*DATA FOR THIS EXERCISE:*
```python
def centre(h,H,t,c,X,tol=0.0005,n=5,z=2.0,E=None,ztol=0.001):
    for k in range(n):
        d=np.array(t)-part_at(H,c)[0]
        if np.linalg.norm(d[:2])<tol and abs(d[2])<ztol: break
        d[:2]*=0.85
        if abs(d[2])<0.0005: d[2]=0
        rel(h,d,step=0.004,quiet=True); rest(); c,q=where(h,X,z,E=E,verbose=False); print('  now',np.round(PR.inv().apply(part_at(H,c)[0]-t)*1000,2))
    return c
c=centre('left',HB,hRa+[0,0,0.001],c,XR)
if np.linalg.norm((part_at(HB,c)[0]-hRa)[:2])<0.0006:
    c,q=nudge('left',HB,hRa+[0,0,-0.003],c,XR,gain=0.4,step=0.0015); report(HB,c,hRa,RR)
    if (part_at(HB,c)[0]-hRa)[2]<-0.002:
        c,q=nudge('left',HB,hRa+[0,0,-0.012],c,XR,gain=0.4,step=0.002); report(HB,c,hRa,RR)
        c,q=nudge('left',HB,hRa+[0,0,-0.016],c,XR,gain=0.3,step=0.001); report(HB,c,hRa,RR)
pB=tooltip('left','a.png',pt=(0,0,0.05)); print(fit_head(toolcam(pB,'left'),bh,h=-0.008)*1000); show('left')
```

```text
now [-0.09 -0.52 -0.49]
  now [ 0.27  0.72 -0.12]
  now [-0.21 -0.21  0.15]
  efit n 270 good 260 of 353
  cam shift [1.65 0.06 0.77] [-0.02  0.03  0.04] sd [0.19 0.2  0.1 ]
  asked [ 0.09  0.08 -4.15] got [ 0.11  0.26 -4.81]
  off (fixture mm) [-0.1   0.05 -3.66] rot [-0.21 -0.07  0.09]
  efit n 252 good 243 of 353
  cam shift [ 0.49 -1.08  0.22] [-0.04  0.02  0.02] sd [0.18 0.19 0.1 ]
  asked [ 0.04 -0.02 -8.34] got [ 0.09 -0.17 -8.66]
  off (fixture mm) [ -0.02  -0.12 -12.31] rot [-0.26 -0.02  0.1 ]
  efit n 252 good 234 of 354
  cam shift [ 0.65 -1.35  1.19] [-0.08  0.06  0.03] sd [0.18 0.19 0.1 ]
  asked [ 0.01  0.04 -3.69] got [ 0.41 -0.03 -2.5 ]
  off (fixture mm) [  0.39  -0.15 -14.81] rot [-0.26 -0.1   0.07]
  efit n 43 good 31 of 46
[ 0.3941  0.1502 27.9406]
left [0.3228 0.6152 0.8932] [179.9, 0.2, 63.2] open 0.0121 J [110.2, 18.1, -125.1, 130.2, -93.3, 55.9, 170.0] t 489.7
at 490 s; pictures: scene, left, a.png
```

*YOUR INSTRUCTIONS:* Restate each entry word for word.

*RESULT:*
```python
def centre(h,H,t,c,X,tol=0.0005,n=5,z=2.0,E=None,ztol=0.001):
    for k in range(n):
        d=np.array(t)-part_at(H,c)[0]
        if np.linalg.norm(d[:2])<tol and abs(d[2])<ztol: break
        d[:2]*=0.85
        if abs(d[2])<0.0005: d[2]=0
        rel(h,d,step=0.004,quiet=True); rest(); c,q=where(h,X,z,E=E,verbose=False); print('  now',np.round(PR.inv().apply(part_at(H,c)[0]-t)*1000,2))
    return c
c=centre('left',HB,hRa+[0,0,0.001],c,XR)
if np.linalg.norm((part_at(HB,c)[0]-hRa)[:2])<0.0006:
    c,q=nudge('left',HB,hRa+[0,0,-0.003],c,XR,gain=0.4,step=0.0015); report(HB,c,hRa,RR)
    if (part_at(HB,c)[0]-hRa)[2]<-0.002:
        c,q=nudge('left',HB,hRa+[0,0,-0.012],c,XR,gain=0.4,step=0.002); report(HB,c,hRa,RR)
        c,q=nudge('left',HB,hRa+[0,0,-0.016],c,XR,gain=0.3,step=0.001); report(HB,c,hRa,RR)
pB=tooltip('left','a.png',pt=(0,0,0.05)); print(fit_head(toolcam(pB,'left'),bh,h=-0.008)*1000); show('left')
```

```text
now [-0.09 -0.52 -0.49]
  now [ 0.27  0.72 -0.12]
  now [-0.21 -0.21  0.15]
  efit n 270 good 260 of 353
  cam shift [1.65 0.06 0.77] [-0.02  0.03  0.04] sd [0.19 0.2  0.1 ]
  asked [ 0.09  0.08 -4.15] got [ 0.11  0.26 -4.81]
  off (fixture mm) [-0.1   0.05 -3.66] rot [-0.21 -0.07  0.09]
  efit n 252 good 243 of 353
  cam shift [ 0.49 -1.08  0.22] [-0.04  0.02  0.02] sd [0.18 0.19 0.1 ]
  asked [ 0.04 -0.02 -8.34] got [ 0.09 -0.17 -8.66]
  off (fixture mm) [ -0.02  -0.12 -12.31] rot [-0.26 -0.02  0.1 ]
  efit n 252 good 234 of 354
  cam shift [ 0.65 -1.35  1.19] [-0.08  0.06  0.03] sd [0.18 0.19 0.1 ]
  asked [ 0.01  0.04 -3.69] got [ 0.41 -0.03 -2.5 ]
  off (fixture mm) [  0.39  -0.15 -14.81] rot [-0.26 -0.1   0.07]
  efit n 43 good 31 of 46
[ 0.3941  0.1502 27.9406]
left [0.3228 0.6152 0.8932] [179.9, 0.2, 63.2] open 0.0121 J [110.2, 18.1, -125.1, 130.2, -93.3, 55.9, 170.0] t 489.7
at 490 s; pictures: scene, left, a.png
```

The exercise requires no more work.